A decadent cheesecake topped with luscious chocolate ganache and fresh strawberries evokes delight in every bite. This Chocolate Covered Strawberry Cheesecake Recipe combines creamy, rich textures and sweet flavors, making it a standout dessert that’s well worth the effort. With a preparation time of around 2 hours and a few hours of chilling, this recipe works beautifully for impressing guests or indulging in a sweet treat at home.
This recipe is perfect for any occasion, whether it’s a birthday celebration, a romantic dinner, or a holiday gathering. You can prepare it in advance, as it tastes even better after chilling overnight, allowing the flavors to meld beautifully.
Why You’ll Love This Recipe
- The graham cracker crust offers a delightful crunch.
- The creamy cheesecake filling melts in your mouth.
- The glossy chocolate ganache adds an indulgent finish.
- Fresh strawberries lend a burst of flavor and color.
What You’ll Need
Here’s what to gather for this delightful cheesecake.
For the crust
- 1 1/2 cups graham cracker crumbs (or chocolate wafer cookies, for extra chocolate flavor)
- 1/4 cup granulated sugar
- 1/2 cup unsalted butter, melted
For the cheesecake filling
- 3 (8 oz) packages cream cheese, softened
- 1 cup granulated sugar
- 1 tsp vanilla extract
- 3 large eggs
- 1/2 cup sour cream
- 1/4 cup heavy cream
For the chocolate ganache
- 1 cup heavy cream
- 1 cup semi-sweet chocolate chips
For the strawberry topping
- 1 lb fresh strawberries, hulled and sliced
- 1/4 cup strawberry jam or preserves (optional, for extra shine)
Use chocolate wafer cookies for added flavor.
Substitutions & Swaps
- Use gluten-free graham crackers for a gluten-free option.
- Substitute cream cheese with vegan cream cheese for a dairy-free version.
- Replace heavy cream with coconut cream for a lighter alternative.
- Use frozen strawberries if fresh ones are unavailable.
How to Make It
Start creating your masterpiece by following these steps.
Preheat
Preheat your oven to 325°F (163°C).
Mix the crust
In a medium bowl, combine the graham cracker crumbs and granulated sugar. Add the melted butter and stir until the mixture is evenly combined.
Press the crust
Press the mixture into the bottom of a 9-inch springform pan to form an even crust.
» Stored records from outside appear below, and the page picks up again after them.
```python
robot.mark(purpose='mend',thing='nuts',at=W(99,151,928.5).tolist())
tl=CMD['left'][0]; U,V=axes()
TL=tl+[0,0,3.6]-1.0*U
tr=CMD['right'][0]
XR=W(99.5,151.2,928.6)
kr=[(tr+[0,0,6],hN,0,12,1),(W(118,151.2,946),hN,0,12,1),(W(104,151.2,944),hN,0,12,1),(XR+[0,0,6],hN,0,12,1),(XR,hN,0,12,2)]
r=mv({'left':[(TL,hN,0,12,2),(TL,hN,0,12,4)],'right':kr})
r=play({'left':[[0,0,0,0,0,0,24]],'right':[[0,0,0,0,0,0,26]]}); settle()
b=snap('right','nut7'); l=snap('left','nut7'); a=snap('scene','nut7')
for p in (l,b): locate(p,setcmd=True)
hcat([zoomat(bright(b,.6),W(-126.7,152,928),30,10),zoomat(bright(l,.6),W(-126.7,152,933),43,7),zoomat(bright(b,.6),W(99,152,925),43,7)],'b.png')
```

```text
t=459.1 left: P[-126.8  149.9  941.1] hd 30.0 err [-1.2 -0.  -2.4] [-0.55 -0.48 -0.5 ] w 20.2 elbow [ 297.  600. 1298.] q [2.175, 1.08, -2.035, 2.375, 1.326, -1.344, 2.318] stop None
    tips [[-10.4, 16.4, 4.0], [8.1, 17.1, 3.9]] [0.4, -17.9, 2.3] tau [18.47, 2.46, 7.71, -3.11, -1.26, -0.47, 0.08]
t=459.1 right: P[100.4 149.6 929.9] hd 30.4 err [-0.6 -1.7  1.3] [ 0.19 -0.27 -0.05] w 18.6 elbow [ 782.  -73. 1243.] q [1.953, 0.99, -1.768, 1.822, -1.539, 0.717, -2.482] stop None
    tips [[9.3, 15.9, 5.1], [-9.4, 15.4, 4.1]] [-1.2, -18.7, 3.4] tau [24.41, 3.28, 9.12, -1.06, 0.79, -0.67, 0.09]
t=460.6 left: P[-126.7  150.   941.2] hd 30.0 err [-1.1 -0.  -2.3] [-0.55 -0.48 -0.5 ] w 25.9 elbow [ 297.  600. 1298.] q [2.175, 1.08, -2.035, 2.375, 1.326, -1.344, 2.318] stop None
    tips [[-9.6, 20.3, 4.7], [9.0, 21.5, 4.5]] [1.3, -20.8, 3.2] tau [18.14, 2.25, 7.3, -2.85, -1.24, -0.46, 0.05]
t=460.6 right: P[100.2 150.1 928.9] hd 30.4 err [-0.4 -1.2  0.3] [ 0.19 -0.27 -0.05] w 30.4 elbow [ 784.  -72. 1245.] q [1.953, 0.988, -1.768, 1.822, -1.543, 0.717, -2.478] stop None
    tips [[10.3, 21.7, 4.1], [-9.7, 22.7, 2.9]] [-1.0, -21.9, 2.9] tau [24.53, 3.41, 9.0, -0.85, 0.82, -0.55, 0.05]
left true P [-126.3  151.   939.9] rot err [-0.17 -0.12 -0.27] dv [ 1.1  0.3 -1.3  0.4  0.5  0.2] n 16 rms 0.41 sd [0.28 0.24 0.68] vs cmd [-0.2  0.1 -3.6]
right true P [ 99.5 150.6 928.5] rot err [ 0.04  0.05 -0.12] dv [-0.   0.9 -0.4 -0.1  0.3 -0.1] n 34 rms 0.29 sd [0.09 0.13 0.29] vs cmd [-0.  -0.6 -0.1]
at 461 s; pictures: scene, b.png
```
Use the back of a spoon to press it down firmly.
Bake the crust
Bake for 10 minutes, then remove from the oven and set aside to cool.
Beat the filling
In a large mixing bowl, beat the softened cream cheese and sugar with an electric mixer until smooth and creamy.
Add vanilla and eggs
Add the vanilla extract and mix until combined. Then, add the eggs one at a time, mixing well after each addition. Be sure not to over-mix.
Add creams
Add the sour cream and heavy cream and mix until smooth.
Combine batter
Pour the cheesecake batter over the cooled crust in the springform pan.
Bake cheesecake
Place the cheesecake in the oven and bake for 55-60 minutes or until the edges are set and the center is slightly jiggly.
Turn off oven
Turn off the oven and leave the cheesecake in the oven for another hour to cool gradually.
Cool and refrigerate
Once cooled, remove the cheesecake from the oven and let it cool completely at room temperature. Then refrigerate for at least 4 hours (or overnight) to firm up.
Prepare ganache
In a small saucepan, heat the heavy cream over medium heat until it begins to simmer. Remove from the heat and pour over the chocolate chips in a heatproof bowl. Let it sit for a minute, then stir until smooth and glossy.
Cool ganache
Let the ganache cool to room temperature. Once it has thickened slightly, pour it over the chilled cheesecake, spreading it evenly with a spatula. Refrigerate again for 30 minutes for the ganache to set.
Slice strawberries
Slice the strawberries and set aside.
Optional shine
(Optional) If you want a glossy finish on the strawberries, heat the strawberry jam in a small saucepan until it becomes liquid and then brush the jam over the sliced strawberries.
Arrange strawberries
Once the ganache has set, arrange the sliced strawberries on top of the cheesecake in a circular pattern or in any design you prefer.
How to Store It
Fridge: Store for up to 5 days in an airtight container.
Freezer: No, it won’t maintain its texture.
Reheat: Not recommended; serve chilled.
Tips for Best Results
- Ensure your cream cheese is softened to avoid lumps.
- Don’t skip the cooling step in the oven to prevent cracking.
- Use fresh strawberries for a vibrant flavor and presentation.
- Allow the cheesecake to chill overnight for the best texture.
Serving Suggestions
- Pair with a dollop of whipped cream for added indulgence.
- Serve alongside a scoop of vanilla ice cream for a delightful contrast.
- Enjoy with a cup of coffee or dessert wine to enhance the experience.